The second way to pursue a divorce-proof marriage is to marry someone committed to marriage for life. Because my husband and I were married in the Catholic Church at a time when marriages were expected to last, and people were scandalized when they didn't, we took our vows seriously and intended to be married for life.  

The Church makes this clear as the priest introduces the declaration of intentions:
My dear friends, you have come together in this church so that the Lord may seal and strengthen your love in the presence of the Church's minister and this community.  Christ abundantly blesses this love.  He has already consecrated you in baptism and now he enriches and strengthens you by a special sacrament so that you may assume the duties of marriage in mutual and lasting fidelity.
At some point, after we had been married for quite a few years, one of my husband's coworkers asked him if, being a lawyer, he had drawn up a pre-nuptial contract for us.  He replied that the only contract he used was "to have and to hold from this day forward; for better, for worse, for richer, for poorer, in sickness and in health, to love and to cherish, till death us do part."  

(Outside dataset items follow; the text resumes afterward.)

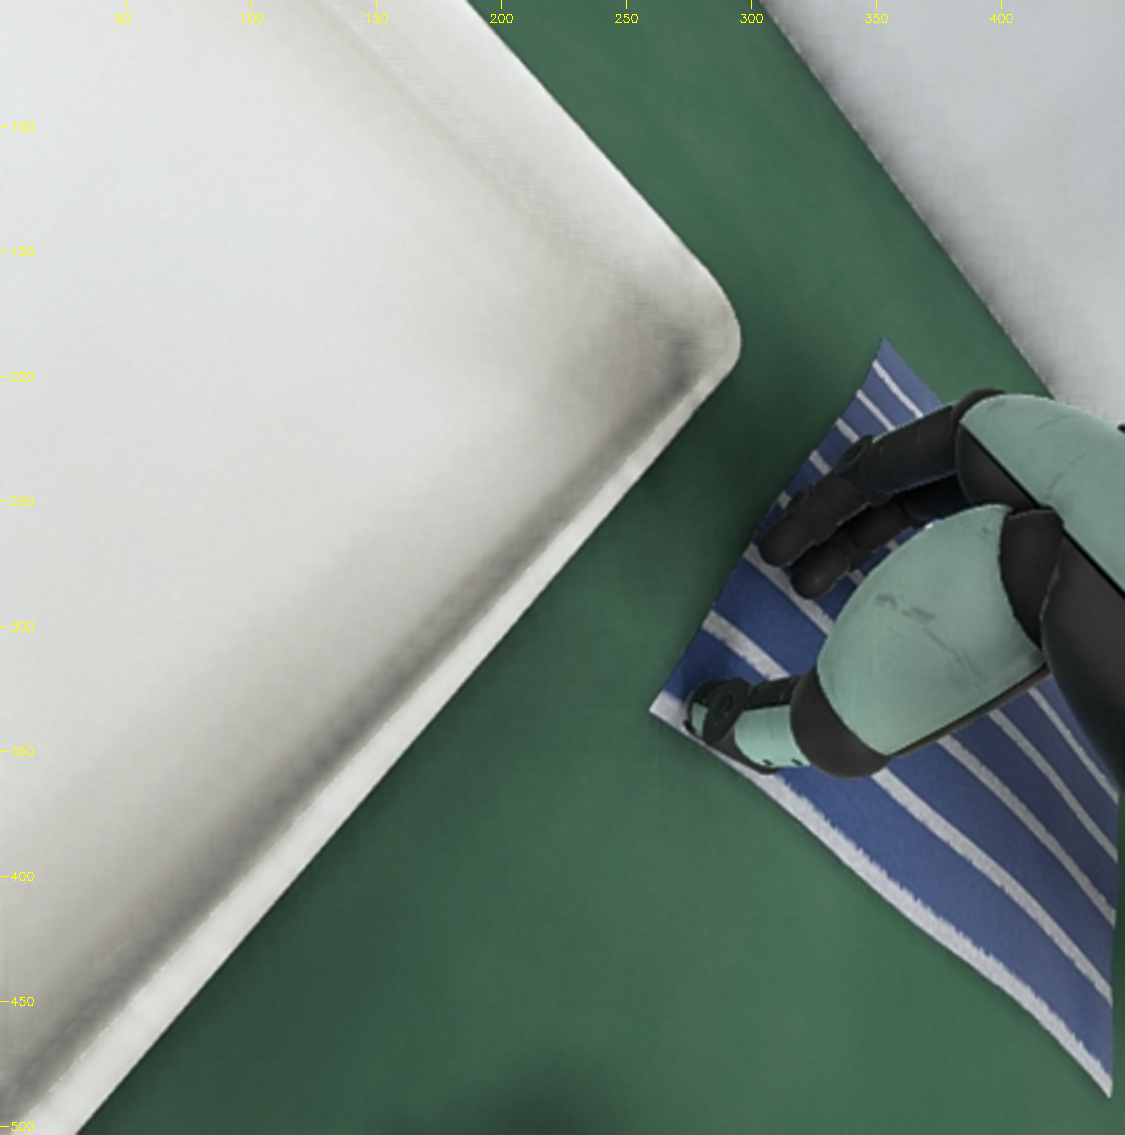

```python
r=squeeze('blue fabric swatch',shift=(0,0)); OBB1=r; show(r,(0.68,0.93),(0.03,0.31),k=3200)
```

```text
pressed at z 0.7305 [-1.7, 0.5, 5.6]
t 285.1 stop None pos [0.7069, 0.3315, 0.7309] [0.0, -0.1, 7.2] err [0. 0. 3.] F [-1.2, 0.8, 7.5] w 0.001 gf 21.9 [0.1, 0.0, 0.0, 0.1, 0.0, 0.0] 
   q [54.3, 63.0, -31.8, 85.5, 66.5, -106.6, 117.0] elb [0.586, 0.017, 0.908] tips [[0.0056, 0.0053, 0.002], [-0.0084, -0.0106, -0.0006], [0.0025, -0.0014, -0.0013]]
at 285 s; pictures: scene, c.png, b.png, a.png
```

These days, when a much higher percentage of marriages end in divorce, and cohabitation is more socially accepted, one would do well to be certain that the person you are dating believes that marriage is permanent and gives indications that he or she honors other commitments undertaken.  Someone who frequently breaks promises or backs out of things he said he'd do is not good marriage material.  

In addition, it's critical to think about the things that are most important to you in marriage besides faith and commitment. Neil Clark Warren's book, How to Know if Someone Is Worth Pursuing in Two Dates or Less is invaluable in helping individuals discover the qualities that are essential and those that are deal-breakers in a future spouse.  As he writes,  "you need to rehearse the fact that a bad marriage is a thousand times worse than no marriage at all."  Those of us who have seen friends in a catastrophic marriage or one that ends in divorce can testify to the truth of that statement, and the devastating effects on children of such a marriage. Really evaluating what you are looking for in a potential marriage partner is an essential investment in building a future with the right person.